I believe not only in common-school and industrial education for the negroes of the South, but also in their higher education. The higher education is necessary to maintain the standards of the lower.

Yours, truly,

DECEMBER 11, 1900.

GEORGE E. MACLEAN, President of the State University of Iowa.

I believe fully in the higher education of every man and woman whose character and ability is such as to make such training possible. There are relatively fewer of such persons among the negroes than among the Anglo-Saxons, but for all of these the higher training is just as necessary and just as effective as for anyone else.

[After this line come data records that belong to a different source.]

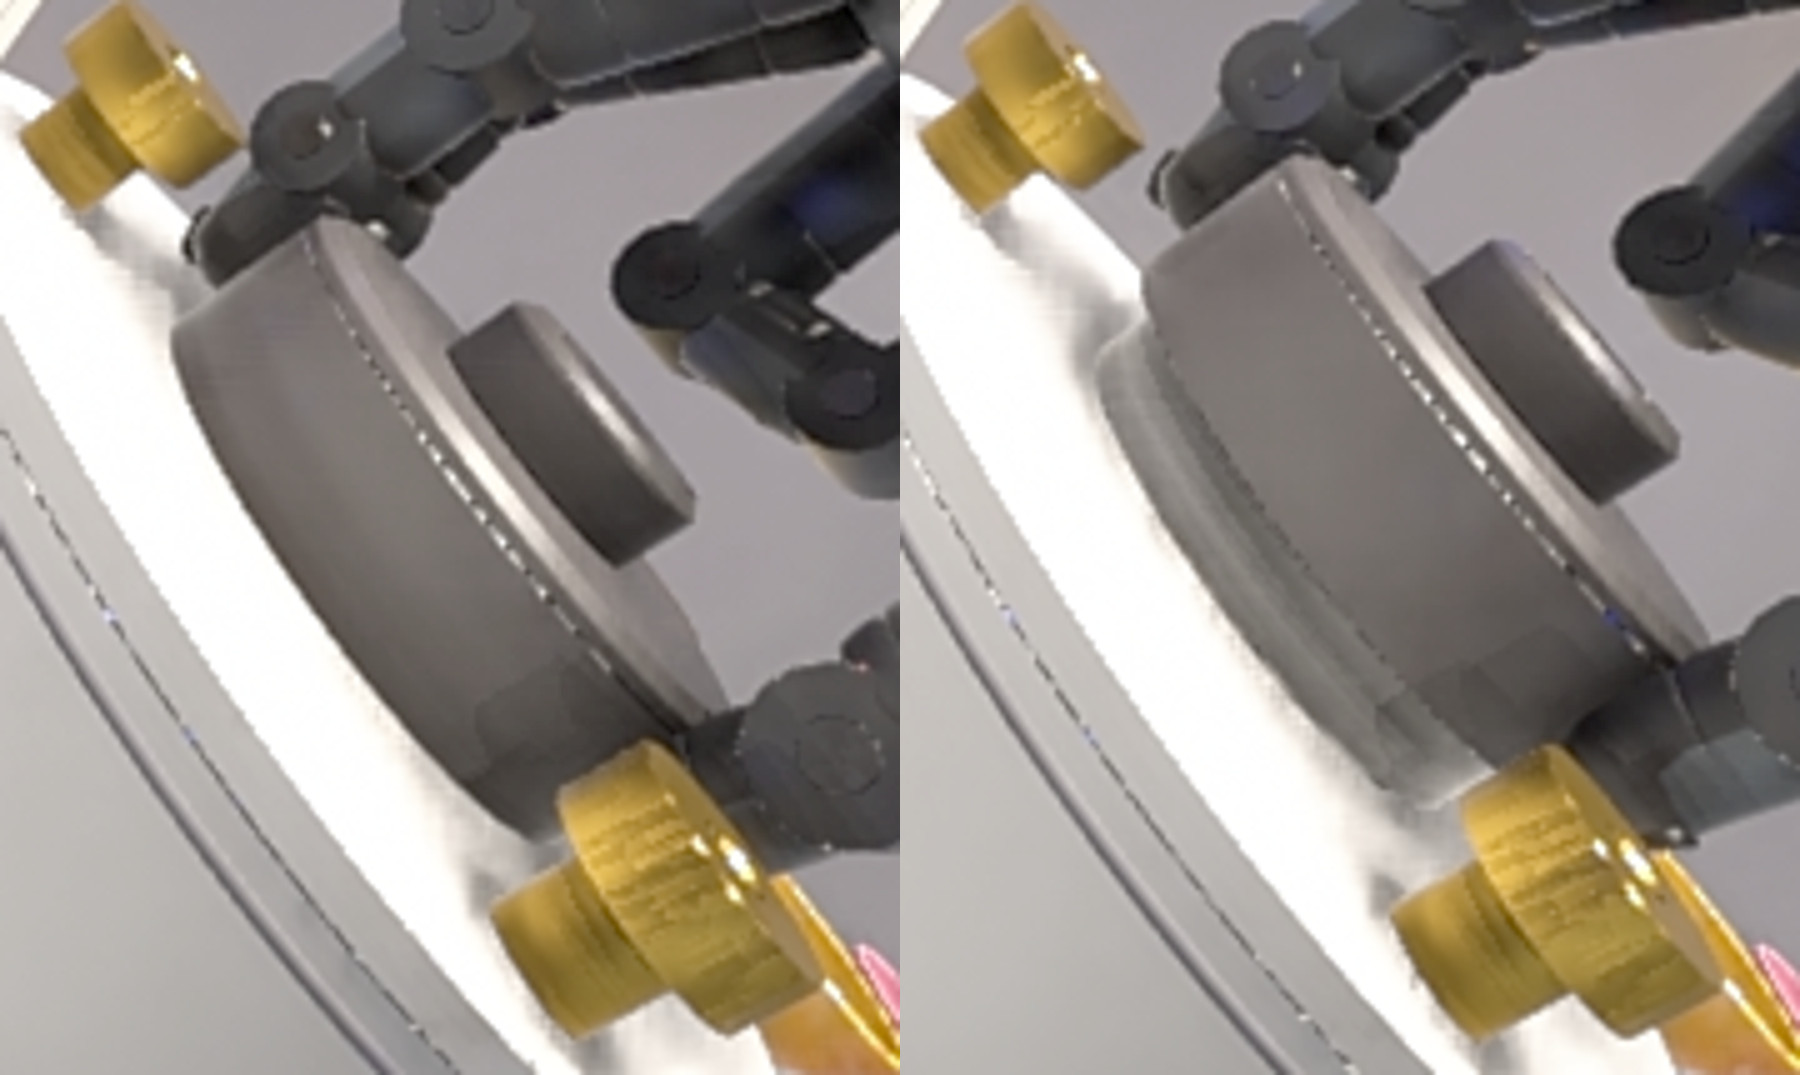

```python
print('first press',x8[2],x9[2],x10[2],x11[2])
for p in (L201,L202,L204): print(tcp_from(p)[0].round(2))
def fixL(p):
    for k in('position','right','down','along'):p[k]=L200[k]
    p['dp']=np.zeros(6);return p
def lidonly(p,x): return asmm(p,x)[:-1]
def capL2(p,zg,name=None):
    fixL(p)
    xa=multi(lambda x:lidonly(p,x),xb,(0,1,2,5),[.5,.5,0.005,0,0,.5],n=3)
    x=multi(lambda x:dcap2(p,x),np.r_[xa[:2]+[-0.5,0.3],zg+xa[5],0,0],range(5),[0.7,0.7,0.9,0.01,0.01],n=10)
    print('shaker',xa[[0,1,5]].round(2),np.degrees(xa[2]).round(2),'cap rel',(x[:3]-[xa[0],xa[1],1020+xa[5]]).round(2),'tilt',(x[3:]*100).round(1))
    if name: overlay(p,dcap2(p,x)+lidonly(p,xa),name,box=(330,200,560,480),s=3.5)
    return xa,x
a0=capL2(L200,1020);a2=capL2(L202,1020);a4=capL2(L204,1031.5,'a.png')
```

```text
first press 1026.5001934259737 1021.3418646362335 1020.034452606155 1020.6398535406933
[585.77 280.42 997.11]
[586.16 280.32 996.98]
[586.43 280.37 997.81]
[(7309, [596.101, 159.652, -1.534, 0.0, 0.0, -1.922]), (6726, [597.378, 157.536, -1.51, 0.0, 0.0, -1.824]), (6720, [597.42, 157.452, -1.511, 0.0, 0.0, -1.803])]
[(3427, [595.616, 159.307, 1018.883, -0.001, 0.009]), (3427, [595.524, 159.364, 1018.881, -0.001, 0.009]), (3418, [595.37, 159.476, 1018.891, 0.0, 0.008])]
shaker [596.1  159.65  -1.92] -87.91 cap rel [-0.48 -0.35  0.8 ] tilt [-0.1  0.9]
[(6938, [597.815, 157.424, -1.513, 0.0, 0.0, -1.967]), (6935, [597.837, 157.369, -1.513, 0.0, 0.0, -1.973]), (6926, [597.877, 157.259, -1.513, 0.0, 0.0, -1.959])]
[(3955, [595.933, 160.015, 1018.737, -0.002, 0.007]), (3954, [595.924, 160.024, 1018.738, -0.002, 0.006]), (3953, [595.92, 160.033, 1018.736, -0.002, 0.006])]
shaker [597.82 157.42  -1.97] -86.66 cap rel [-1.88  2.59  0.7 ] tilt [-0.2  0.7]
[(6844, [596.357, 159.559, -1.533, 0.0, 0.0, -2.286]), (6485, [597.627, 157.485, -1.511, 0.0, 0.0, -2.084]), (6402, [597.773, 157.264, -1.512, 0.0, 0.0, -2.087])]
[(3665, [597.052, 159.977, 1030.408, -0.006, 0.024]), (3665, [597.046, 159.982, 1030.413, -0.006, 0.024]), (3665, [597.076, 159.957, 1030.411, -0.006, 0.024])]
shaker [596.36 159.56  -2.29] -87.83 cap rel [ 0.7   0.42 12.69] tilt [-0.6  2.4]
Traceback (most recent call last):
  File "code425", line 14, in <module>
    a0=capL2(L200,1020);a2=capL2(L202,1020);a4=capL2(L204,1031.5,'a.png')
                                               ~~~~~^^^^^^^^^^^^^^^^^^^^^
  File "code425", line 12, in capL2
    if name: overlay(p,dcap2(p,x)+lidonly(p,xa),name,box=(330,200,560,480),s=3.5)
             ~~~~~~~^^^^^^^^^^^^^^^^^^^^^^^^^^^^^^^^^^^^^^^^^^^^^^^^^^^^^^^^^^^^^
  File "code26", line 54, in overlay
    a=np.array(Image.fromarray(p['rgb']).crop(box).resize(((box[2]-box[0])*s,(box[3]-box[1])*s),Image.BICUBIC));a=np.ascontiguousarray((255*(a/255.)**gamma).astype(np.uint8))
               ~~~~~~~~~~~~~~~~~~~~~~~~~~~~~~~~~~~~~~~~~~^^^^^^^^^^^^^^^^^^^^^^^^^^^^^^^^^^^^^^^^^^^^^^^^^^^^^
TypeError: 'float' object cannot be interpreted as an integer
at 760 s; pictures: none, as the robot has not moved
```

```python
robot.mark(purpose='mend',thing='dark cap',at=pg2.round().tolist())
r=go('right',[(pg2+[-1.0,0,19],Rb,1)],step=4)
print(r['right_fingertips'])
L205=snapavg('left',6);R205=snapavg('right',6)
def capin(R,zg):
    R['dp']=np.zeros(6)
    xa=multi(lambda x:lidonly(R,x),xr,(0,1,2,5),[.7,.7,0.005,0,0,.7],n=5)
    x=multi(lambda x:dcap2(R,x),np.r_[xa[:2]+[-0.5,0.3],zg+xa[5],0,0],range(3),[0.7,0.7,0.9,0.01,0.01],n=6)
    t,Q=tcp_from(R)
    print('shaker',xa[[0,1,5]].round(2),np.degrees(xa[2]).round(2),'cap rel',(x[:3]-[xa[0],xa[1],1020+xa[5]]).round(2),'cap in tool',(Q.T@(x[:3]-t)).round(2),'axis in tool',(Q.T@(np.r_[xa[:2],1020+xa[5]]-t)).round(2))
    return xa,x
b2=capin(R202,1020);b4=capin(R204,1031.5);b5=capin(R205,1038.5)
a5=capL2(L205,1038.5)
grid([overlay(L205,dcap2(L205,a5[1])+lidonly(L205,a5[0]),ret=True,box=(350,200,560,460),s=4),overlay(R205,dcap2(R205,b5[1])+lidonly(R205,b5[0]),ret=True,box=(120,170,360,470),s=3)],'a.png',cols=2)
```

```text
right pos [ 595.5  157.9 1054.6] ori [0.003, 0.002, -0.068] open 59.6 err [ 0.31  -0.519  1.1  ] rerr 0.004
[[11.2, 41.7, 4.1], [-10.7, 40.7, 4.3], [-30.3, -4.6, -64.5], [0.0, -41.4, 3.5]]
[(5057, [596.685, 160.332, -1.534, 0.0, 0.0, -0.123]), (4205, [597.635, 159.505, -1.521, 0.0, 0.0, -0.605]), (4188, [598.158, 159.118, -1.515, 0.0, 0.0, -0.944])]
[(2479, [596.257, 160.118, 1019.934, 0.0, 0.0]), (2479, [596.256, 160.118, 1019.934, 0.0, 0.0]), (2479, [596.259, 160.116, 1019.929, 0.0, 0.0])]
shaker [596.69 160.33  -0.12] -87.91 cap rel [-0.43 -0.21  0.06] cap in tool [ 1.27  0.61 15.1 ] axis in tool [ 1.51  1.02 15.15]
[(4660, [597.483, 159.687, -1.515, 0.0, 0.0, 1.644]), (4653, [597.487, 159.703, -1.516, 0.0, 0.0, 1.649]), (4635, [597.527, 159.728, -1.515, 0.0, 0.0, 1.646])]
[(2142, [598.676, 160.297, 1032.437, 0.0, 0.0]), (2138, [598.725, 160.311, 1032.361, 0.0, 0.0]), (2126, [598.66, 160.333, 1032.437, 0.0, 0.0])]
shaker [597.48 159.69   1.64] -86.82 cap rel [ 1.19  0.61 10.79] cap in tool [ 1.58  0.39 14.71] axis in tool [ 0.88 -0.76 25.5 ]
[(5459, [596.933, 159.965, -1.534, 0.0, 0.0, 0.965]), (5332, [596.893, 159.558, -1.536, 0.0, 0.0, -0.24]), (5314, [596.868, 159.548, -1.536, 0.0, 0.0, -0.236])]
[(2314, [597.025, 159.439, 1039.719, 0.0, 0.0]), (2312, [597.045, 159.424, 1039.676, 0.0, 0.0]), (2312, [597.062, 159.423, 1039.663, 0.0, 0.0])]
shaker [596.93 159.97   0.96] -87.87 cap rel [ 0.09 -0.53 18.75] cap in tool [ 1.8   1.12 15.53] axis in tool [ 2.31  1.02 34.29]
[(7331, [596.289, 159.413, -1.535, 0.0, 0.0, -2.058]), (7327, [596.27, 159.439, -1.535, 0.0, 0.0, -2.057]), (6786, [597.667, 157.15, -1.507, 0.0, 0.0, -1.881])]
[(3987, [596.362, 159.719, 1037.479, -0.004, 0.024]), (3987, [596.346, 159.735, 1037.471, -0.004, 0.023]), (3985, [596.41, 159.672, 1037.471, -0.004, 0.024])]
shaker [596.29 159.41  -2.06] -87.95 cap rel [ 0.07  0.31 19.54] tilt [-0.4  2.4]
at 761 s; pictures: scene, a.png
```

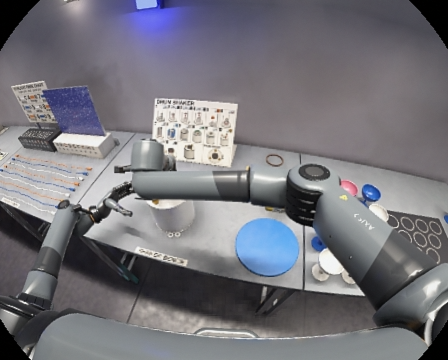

For the great body of the negroes the industrial and moral training already so well given in certain schools seems to me to offer the greatest hope for the future. Very truly, yours,

DECEMBER 14, 1900.

DAVID S. JORDAN, President of Leland Stanford Junior University.

Your circular of December 8 comes duly to hand. In response I would say that in my judgment no race or color is entitled to monopolize the benefits of the higher education. If any race is entitled to be specially favored in this respect I should say it is the one that has by the agency of others been longest deprived thereof. The above you are at liberty to present as my sentiments.

Yours, cordially,

DECEMBER 13, 1900.

WM. F. WARREN, President of Boston University.

In reply to your request of December 5, I would say that it seems to me that the collegiate or higher education is not a special favor to be granted to men on the ground of race, family, or any such minor consideration. The only condition for the receiving of a college education should be the ability to appreciate and to use it. Human nature is substantially the same everywhere. It should be the glory of our country to afford to all her young men and women who crave the broadest culture and who have the spirit and ability to acquire it, the amplest opportunity for development. Looking at it more specifically, I can see that the general uplifting of our negro population requires a proper percentage of college-bred negro leaders.

Yours, sincerely,

DECEMBER 17, 1900.

GEORGE C. CHASE, President of Bates College.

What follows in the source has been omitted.